しかし神権が女性に与えられないからということで、教会は男女不平等だ、という声もあります。
そもそも、神権はふさわしい男性の教会員に与えられますが、これはすべての男性という意味ではありません。パッカー長老は、「神権は、神に代わって行動するために神が地上の男性に与えられた権能であり、力です。神権の権能を正しく行使するとき、神権者は神がその場におられるなら行われるであろうことを行うのです」と言いました。
神権がふさわしい男性会員に与えられるということで、教会は女性を蔑視しているんでしょうか?
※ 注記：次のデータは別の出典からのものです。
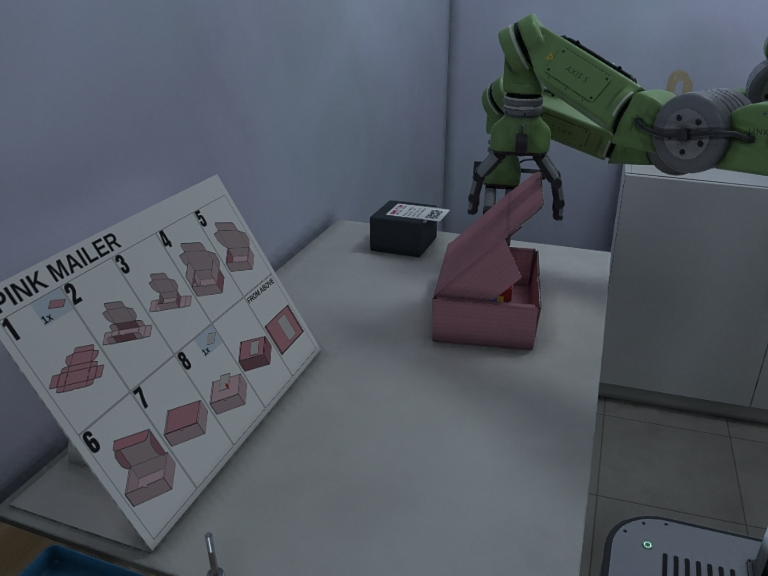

末日聖徒イエス・キリスト教会の教義では、男女の関係性は対等です。
これは時代の流行によって変わるものではなく、神様が創造された時から変わらない教えです。そして神権が男性に与えられるという事実も神様が定められたので、これもまた時代の変化に応じて人が変えることはできないのです。(オークス「神権の権能と鍵」『リアホナ』2014年5月号 p50)
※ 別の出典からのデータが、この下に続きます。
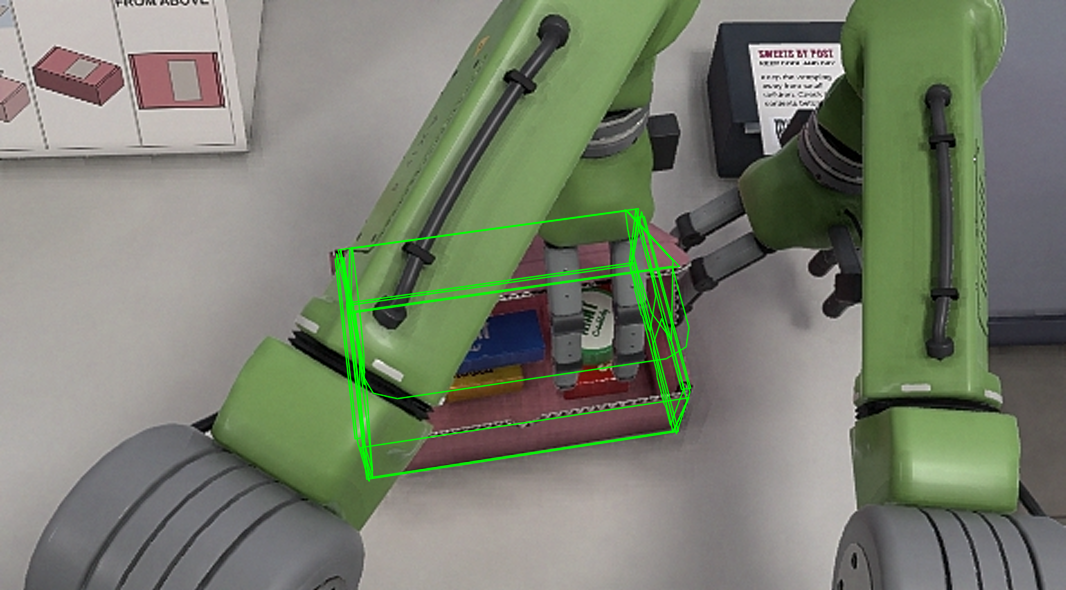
「男性と女性は,神の目から見て同等であり,教会の目から見ても同等ですが、同等というのは、男女がまったく同じであるという意味ではありません。男性と女性の責任と天与の賜物は、その本質において異なっています。しかし、重要度や影響力が異なるということではありません。教会の教義は、女性を男性と同等に置いていますが、女性は男性と異なっていることを示しています。神はどちらかの性がもう一方の性より優れているとか、大切であるとは見なしておられません。」(M・ラッセル・バラード「主の業における男性と女性」『リアホナ』2014年4月号,48)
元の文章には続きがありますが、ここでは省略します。